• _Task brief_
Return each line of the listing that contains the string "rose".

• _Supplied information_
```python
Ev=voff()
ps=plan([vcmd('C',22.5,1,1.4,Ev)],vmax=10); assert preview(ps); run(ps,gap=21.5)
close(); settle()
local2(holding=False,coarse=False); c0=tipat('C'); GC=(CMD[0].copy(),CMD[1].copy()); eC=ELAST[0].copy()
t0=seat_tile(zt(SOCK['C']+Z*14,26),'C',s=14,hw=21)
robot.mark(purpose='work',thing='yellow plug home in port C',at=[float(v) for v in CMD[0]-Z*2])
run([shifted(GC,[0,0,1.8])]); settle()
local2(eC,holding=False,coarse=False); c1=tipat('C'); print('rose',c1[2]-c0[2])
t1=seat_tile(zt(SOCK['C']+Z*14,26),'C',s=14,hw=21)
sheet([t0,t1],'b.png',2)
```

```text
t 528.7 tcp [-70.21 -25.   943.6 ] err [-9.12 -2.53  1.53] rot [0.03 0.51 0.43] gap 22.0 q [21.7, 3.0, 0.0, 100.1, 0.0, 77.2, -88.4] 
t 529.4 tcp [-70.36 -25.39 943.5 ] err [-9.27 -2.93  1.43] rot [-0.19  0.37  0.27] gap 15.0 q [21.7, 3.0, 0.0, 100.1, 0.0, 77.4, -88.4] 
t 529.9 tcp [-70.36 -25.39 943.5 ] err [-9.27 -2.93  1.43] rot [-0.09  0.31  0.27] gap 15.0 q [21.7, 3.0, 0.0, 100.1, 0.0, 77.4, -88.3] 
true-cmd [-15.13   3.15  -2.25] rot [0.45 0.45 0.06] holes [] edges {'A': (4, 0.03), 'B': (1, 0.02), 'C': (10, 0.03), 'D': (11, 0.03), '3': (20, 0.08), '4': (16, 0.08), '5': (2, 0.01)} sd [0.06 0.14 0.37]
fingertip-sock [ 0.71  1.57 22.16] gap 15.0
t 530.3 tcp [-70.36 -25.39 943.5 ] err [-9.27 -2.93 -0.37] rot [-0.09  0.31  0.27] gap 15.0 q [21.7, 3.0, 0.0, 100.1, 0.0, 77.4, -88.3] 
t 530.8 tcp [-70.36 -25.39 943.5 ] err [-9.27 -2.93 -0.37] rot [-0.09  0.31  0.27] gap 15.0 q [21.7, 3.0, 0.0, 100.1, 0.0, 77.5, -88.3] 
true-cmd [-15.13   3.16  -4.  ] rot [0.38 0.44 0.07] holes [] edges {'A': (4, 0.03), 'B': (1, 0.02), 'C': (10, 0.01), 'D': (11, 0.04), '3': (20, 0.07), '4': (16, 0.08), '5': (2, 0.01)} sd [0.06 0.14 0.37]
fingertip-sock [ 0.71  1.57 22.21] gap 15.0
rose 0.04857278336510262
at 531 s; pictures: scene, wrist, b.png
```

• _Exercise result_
local2(eC,holding=False,coarse=False); c1=tipat('C'); print('rose',c1[2]-c0[2])
rose 0.04857278336510262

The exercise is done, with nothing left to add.